Factors driving the trend include higher interest rates and prices increasingly out of reach for buyers, the report said.
“California’s housing market is moderating from the 12-year-high levels experienced in 2021, as higher mortgage interest rates and soaring home prices are starting to have an adverse impact on housing demand,” Jordan Levine, vice president and chief economist of the California Association of Realtors, said in the group’s April 2022 Sales and Price Report.

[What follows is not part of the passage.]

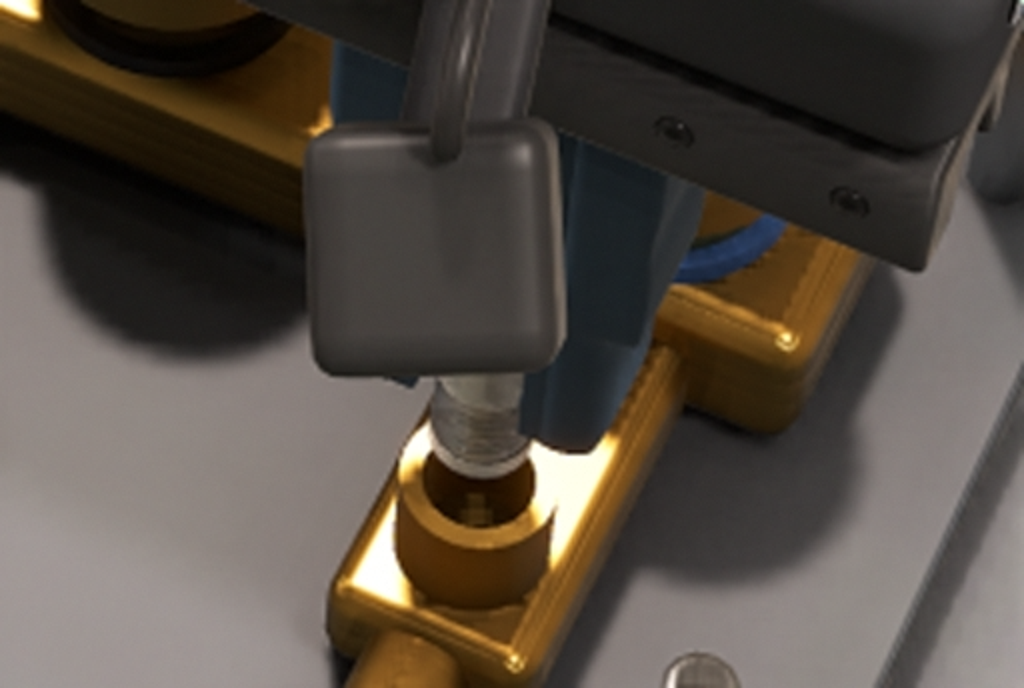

The realtors association found that the April statewide sales pace, measured by the number of homes sold, was down 1.9% from March and down 8.5% from last year — the biggest year-over-year decline in the last four months, the report said. Bay Area sales in April slowed even more than the state average, dropping 18.1% since one year ago, according to the report. Only the Central Coast saw a larger year-over-year decline, at 21.3%.
“With April pending home sales recording the worst drop in two years, the affordability challenges that buyers have been encountering are materializing in recent sales trends, and further declines in housing demand could continue in the second half of the year,” Levine added.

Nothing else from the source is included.